Enzo looks back to the sea, as if searching again for the eternal pull between him and the White Wolf, and his gaze seems very far away. “It won’t be long before her attention returns here, to the rest of Tamoura,” he says at last.

“I wouldn’t be surprised if her ships show up next at our borders,” Raffaele agrees.

“Will the Golden Triad meet us tomorrow?”

“Yes.” Raffaele glances up at the prince. “The Tamouran royals say their army is still weakened from Adelina’s last siege. They want to try negotiating with her again.”

Enzo gingerly moves the fingers of his left hand, then winces. “And what do you think of it?”

“It will be a waste of time.” Raffaele shakes his head. “Adelina turned down their last attempt without a moment’s hesitation. There’s nothing to barter—what can the royals of­fer her that she cannot simply take by force?”

Silence falls over them again, perhaps the only answer to Raffaele’s question. As Raffaele continues to wrap Enzo’s arms in fresh bandages, he tries to ignore the waves outside. The sound of the sea beyond the window. A pair of candles burning bright in the darkness. A knock on the door.

The memory comes unbidden and unrelenting, breaking through the walls Raffaele has put around his heart since Enzo’s death and resurrection. He is no longer tending to the prince’s wounds but standing, waiting, frightened in his bedchamber at the Fortunata Court years ago, looking out at a sea of masked people.

It seemed as if the entire city had turned out for Raffaele’s debut. Noblemen and noblewomen, their robes of Tamouran silks and Kenettran lace, fanned out across the room, their faces all partially hidden behind colorful half masks, their laughter mingling with the sounds of clinking glass and shuffling slip­pers. Other consorts moved amongst them, silent and grace­ful, serving drinks and dishes of iced grapes.

Raffaele stood in the center of the room, a demure youth dressed and groomed to the height of perfection, his hair a curtain of dark satin, his gold-and-white robes flowing, black powder lining the rims of his jewel-toned eyes, staring out at a sea of curious bidders. He remembers how his hands trem­bled, how he’d pressed one against the other to steady them. He had been trained in the types of expressions to allow on his face, a thousand different subtleties of the lips and brows and cheeks and eyes, regardless of whether they reflected his actual emotions.
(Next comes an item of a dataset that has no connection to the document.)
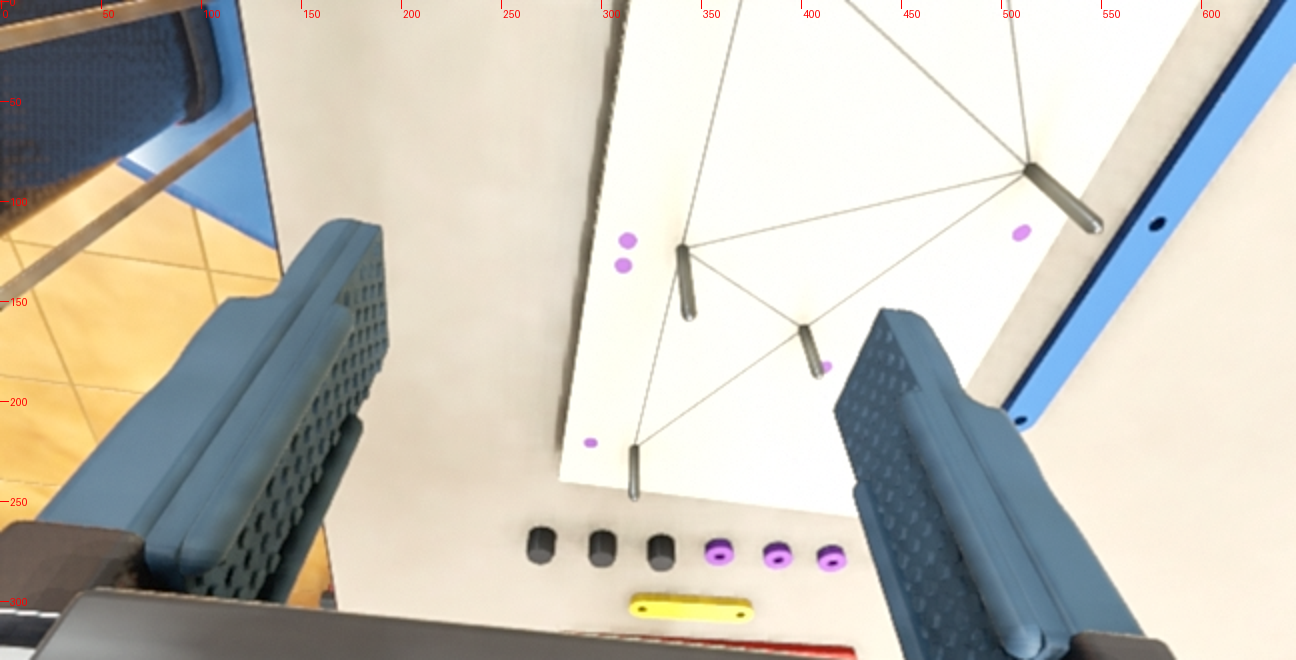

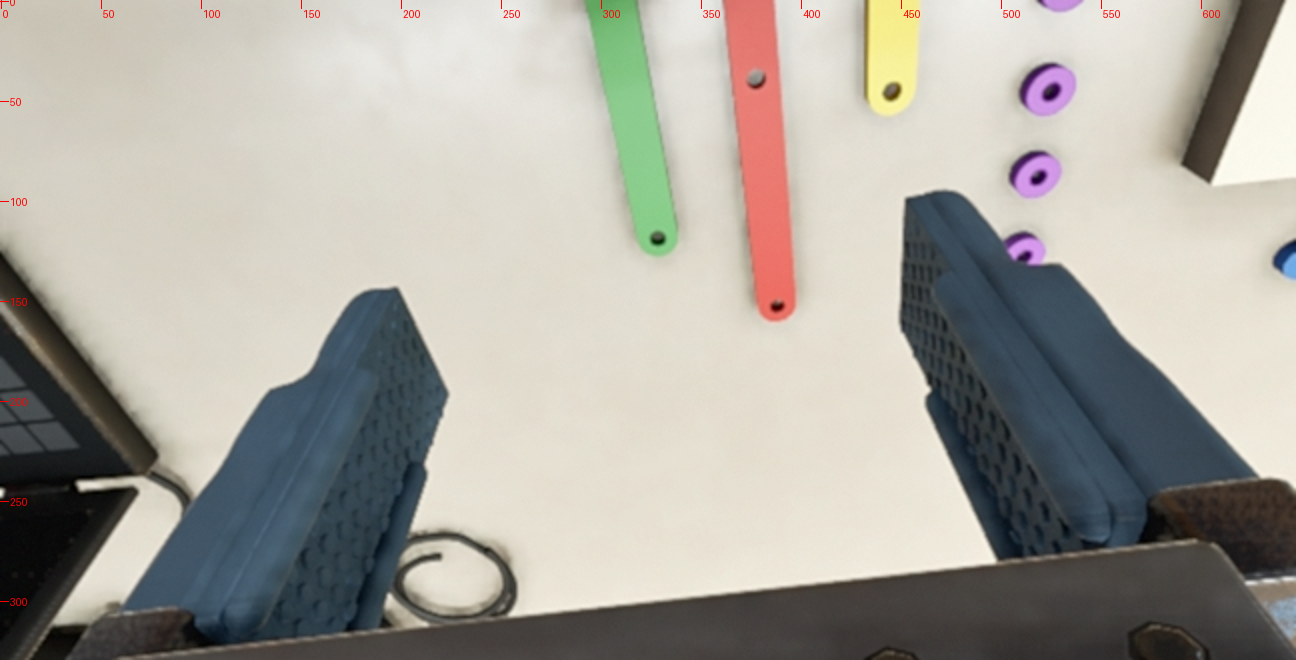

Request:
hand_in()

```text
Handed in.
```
So, in this moment, his expression had been one of serene calm, of shy allure and gentle joy, silent as snow, absent of his fear.

Now and then, the energy seemed to shift in the room. Raffaele turned his head mechanically in its direction, un­sure of what he was sensing. He thought at first that perhaps his mind was playing tricks on him—until he realized that the energy focused on a young stranger gliding between the crowds. Raffaele’s eyes followed him, mesmerized by the power that seemed to travel in his wake.

The bidding started high and spiraled higher. It soared until Raffaele could no longer make out the numbers, the sights and sounds around him beginning to blur. Other consorts whispered to one another in the audience. He had never heard such amounts tossed back and forth at an auction before, and the strangeness of it all made his heart pound faster, his hands shake harder. At this rate, he could never live up to the winner’s payment.

And then, as the bidding began to trickle down to a few—a young manservant hidden in the crowd doubled the highest offer.

Raffaele’s calm expression wavered for the first time as murmurs rippled through the room. The madam called again for an offer to top it, but none did. Raffaele stood in the silence, willing himself to remain still as the manservant won the auction.

That evening, Raffaele lit a few candles with unsteady hands and then sat alone on the edge of his bed. The blan­kets were silken, trimmed with gold thread and lace, and the scent of night lilies lingered in the air. The minutes dragged on. He listened for the sound of footsteps approaching his chambers and repeated to himself lessons that older consorts had given him over the years.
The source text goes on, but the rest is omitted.